The Brazilian elite has long seen the favela as an area that must control, as a space in which the poor are required to live and be monitored. Police, being protectors of the same elites were entrusted with the responsibility to ensure that the favelas were kept under control by imposing the use of violence, intimidation, and abuse. In words of Cecilia Oliveira, a journalist with a specialization in public security described to me “Police brutality is linked to many factors in the construction of Brazilian society and to the fact that Brazil has not cleared up its history: from slavery to dictatorship.”
In the present, the tradition of policing favelas – and, in general, the poor with violence persists mainly because of the lack of law enforcement to stop poor performance or violations by police officers. “The Public Prosecutor’s Office does not fulfill its function of overseeing police activity, the judiciary does not fulfill its function of protecting victims of abuse who resort to the courts, and the state government does not regulate its agents,” Oliveira declares. “It is a complete system that permits the police to operate as they are.

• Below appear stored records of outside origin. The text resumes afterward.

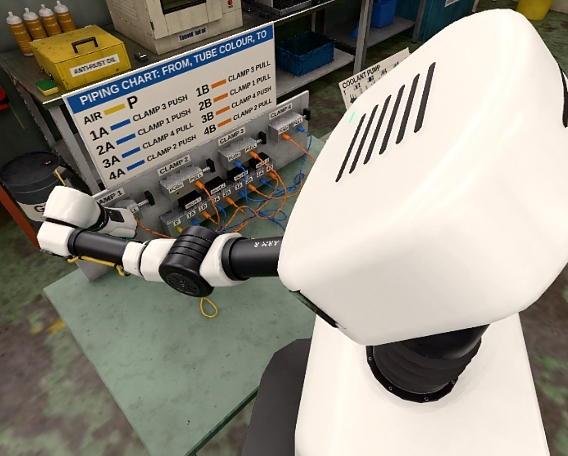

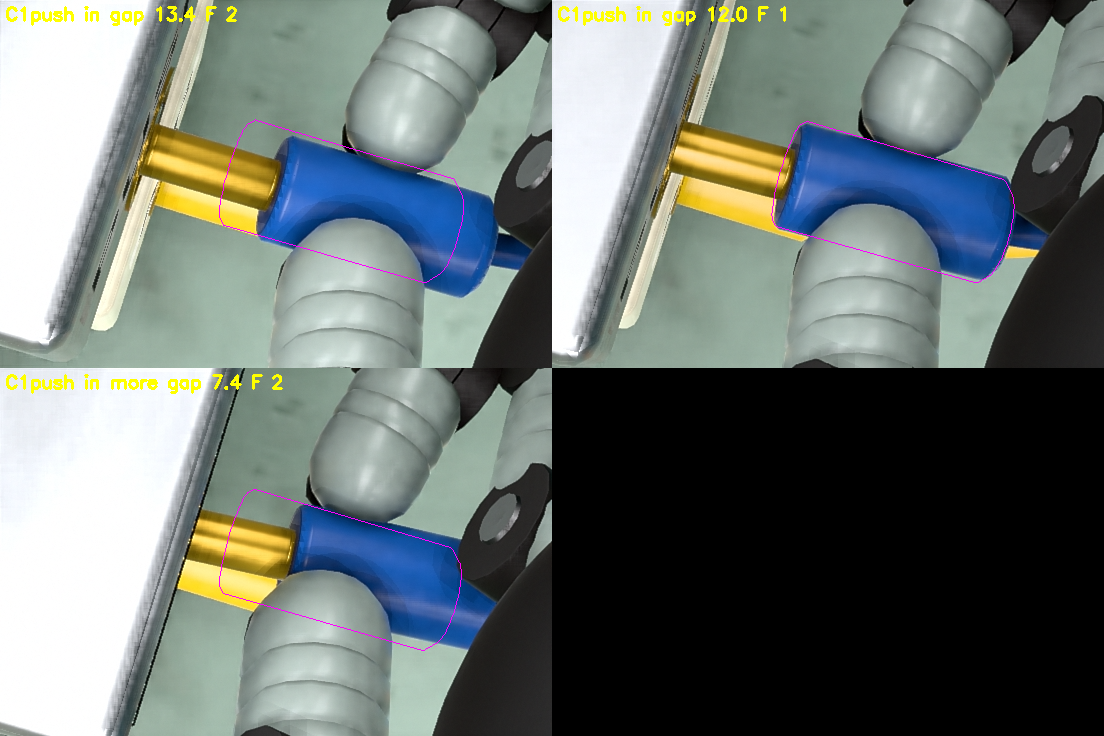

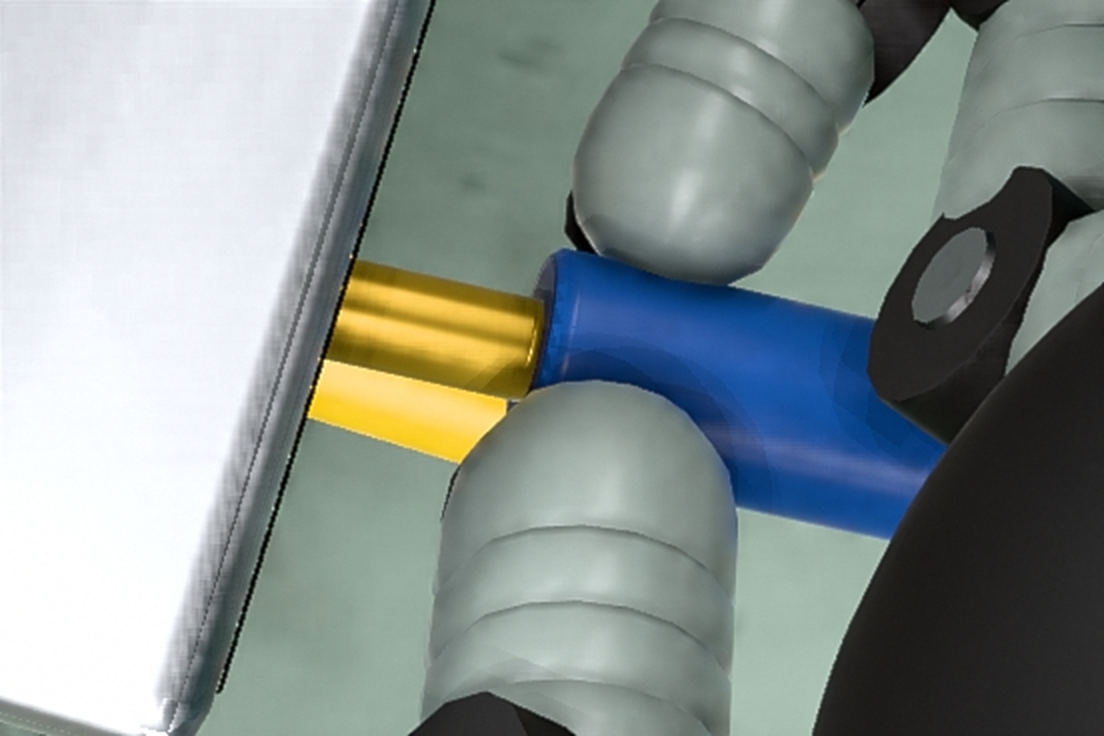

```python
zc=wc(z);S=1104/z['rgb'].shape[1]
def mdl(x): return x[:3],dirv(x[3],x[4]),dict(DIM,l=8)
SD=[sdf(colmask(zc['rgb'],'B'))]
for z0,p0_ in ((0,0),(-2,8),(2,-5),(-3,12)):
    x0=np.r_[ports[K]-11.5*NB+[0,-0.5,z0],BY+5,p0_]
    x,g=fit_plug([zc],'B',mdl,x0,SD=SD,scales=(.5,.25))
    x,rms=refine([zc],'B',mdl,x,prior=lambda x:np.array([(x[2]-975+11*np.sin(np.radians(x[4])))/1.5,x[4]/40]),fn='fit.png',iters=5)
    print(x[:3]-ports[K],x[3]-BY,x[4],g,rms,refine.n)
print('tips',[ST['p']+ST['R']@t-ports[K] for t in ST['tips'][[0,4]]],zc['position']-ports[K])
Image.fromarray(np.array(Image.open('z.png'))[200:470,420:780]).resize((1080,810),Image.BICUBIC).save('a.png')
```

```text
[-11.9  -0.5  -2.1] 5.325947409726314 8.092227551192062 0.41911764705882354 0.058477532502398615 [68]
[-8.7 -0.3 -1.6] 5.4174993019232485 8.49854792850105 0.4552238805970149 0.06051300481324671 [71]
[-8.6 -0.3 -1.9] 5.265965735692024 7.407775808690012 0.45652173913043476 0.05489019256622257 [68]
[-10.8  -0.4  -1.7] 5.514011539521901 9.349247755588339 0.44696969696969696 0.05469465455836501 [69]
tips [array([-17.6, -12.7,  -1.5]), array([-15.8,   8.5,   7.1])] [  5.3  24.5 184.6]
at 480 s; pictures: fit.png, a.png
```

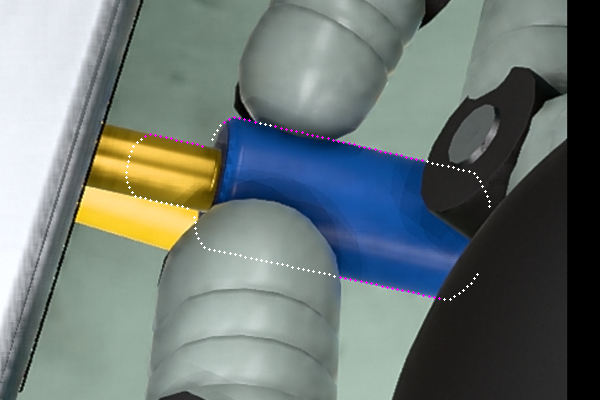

People’s lives Black and poor people is an opportunity for those who offer cheap solutions to a complicated issue.”
The Brazilian police force is causing terror in the favelas and murdering vulnerable Black citizens at traffic stops due to what they were made to do, and also because they’re not educated, equipped, or encouraged to protect the community in any manner.
In Brazil, the bloody battle against vulnerable and poor people will never end until the ruling class is able to change the security system of the country and establish police forces that are ready and capable of truly safeguarding rather than terrorizing the people. With Bolsonaro and his followers in power, it’s likely that the police violence within the favelas is going to be on the rise in the near future, and we’ll witness numerous more police murders, similar to that of Santos.